One Department of Basic Education teacher and MTF member said that if schools do reopen, he expects enrolment to be down by at least half, if only for security or practical reasons.

“I think most parents are worried about their children’s safety these days,” he said. “Due to the political situation and the shortage of teachers in the department because of the CDM, this is not the right time for basic education schools to reopen.”

COVID mandates

Students were completing the school year in March last year when the country’s first case of COVID-19 was recorded, and final-year high school students were able to take the matriculation exams required for admission to university. However, in its response to the pandemic, the government effectively cancelled the 2020-21 academic year. Although several thousand high schools briefly reopened from July 21 to August 27 after case numbers dropped, all were again closed on August 28 after a second surge in infections was recorded, first in Rakhine and then across the country.

Now, the more than 47,000 basic education schools in Myanmar must pass a 30-point COVID-19 prevention inspection before reopening, ensuring proper sanitation, ventilation and space for social distancing. The junta has trimmed the reopening test from an earlier 80-point one established by the NLD government, but it’s uncertain how many schools will be able to prepare for and pass the test in the next month with their staff diminished by the CDM.

Dr Phyu Phyu Aye, director of the Ministry of Health and Sport’s Public Health Department, declined to answer, insisting the question must be put to the Department of Basic Education, but spokespersons for that department would not take Frontier’s calls.

Daw Win Win Nwe, principal of the Practicing School at the Yangon University of Education in Kamaryut Township, said she had received no instructions on reopening other than that all basic education schools must reopen in June. She said that there had been no inspections to ensure compliance with the health ministry’s COVID-19 prevention measures yet.

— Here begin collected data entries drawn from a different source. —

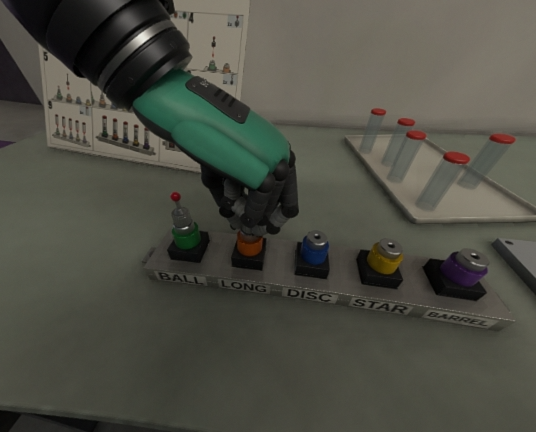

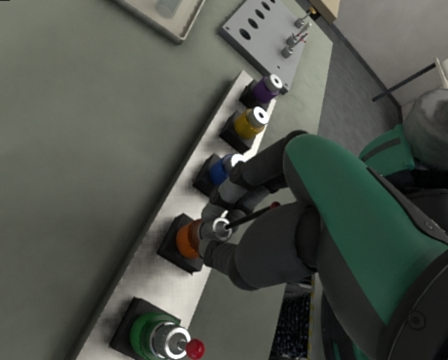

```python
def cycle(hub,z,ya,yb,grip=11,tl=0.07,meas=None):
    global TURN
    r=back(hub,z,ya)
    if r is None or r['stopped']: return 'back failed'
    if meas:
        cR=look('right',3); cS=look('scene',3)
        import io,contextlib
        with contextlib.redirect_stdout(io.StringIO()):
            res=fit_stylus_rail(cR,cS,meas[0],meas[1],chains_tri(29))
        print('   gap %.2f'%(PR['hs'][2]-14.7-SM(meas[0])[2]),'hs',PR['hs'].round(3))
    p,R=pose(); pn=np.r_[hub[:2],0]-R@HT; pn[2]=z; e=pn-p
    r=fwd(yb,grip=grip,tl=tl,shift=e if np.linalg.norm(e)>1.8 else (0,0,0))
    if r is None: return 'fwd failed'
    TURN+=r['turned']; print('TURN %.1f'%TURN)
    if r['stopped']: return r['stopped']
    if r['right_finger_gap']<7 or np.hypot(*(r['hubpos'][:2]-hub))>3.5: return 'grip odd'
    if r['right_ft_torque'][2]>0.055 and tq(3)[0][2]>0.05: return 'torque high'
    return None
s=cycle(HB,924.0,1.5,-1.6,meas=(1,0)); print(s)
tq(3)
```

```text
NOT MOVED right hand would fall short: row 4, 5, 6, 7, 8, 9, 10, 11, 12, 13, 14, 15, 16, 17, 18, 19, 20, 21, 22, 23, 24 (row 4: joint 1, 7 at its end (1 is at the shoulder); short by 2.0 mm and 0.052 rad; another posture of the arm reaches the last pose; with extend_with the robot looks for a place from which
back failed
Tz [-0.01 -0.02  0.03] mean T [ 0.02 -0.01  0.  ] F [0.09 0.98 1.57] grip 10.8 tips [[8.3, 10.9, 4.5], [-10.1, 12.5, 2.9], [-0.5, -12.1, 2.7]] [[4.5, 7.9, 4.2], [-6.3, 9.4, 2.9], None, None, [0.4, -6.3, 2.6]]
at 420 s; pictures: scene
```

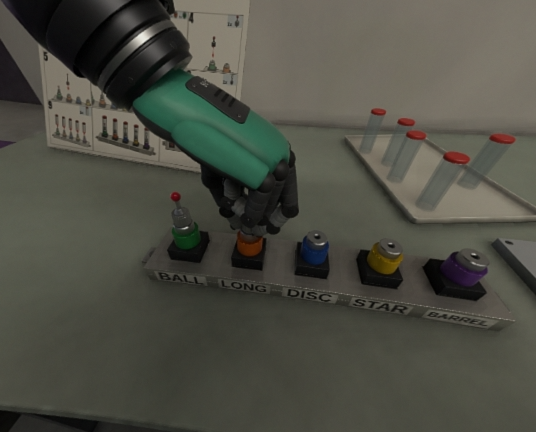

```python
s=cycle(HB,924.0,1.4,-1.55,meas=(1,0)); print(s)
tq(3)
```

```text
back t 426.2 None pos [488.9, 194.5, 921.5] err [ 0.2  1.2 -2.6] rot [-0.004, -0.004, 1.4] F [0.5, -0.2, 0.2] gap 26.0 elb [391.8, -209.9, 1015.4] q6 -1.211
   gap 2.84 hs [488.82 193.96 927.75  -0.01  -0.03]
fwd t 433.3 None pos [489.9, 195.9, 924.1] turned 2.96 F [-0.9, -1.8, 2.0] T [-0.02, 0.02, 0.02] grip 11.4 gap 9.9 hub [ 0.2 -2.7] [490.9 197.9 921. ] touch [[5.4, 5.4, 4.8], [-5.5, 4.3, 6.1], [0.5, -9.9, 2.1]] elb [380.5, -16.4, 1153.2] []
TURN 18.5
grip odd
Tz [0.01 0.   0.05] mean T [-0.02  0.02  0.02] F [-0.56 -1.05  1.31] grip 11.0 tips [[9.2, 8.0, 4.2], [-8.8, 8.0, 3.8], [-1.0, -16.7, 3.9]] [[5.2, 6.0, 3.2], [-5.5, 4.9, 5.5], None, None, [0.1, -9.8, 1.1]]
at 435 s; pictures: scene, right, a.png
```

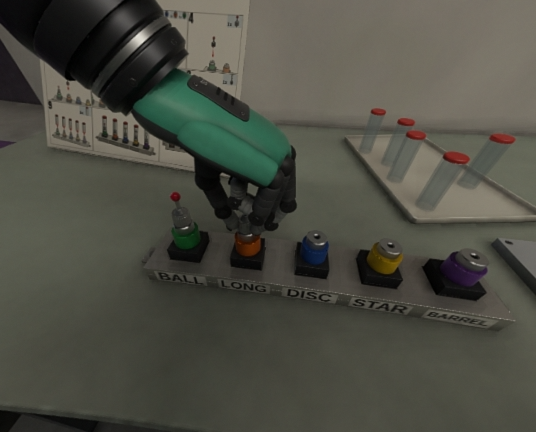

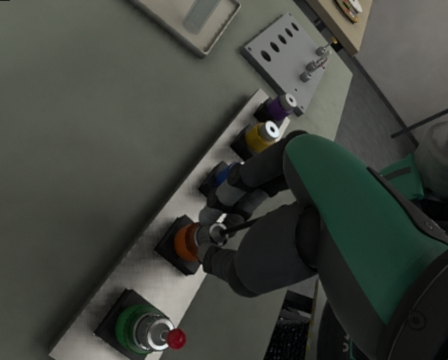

Since September 21 last year, the Practicing School has been used as a quarantine centre for citizens returning from overseas.

“Preparations to reopen the school will have to include cleaning and disinfecting the classrooms,” she said.

With teachers and students being shot and arrested, however, COVID-19 precautions seem like the last concern for most students and their parents.

U Soe Soe and Daw Toe Toe Lwin, whose 11-year-old daughter, Ma Aye Myat Thu, was shot in the head by security forces on March 27 as she played in her yard, say they will never send their children to a military-run schools.

The preteen left behind four sisters, one of whom has graduated and one who is not yet of school age.

“We do not dare to enroll our other two daughters if their schools reopen,” Toe Toe Lwin told Frontier. “We lost our beloved daughter, Ma Aye Myat Thu, due to the military’s brutality … We do not want to lose any more children.”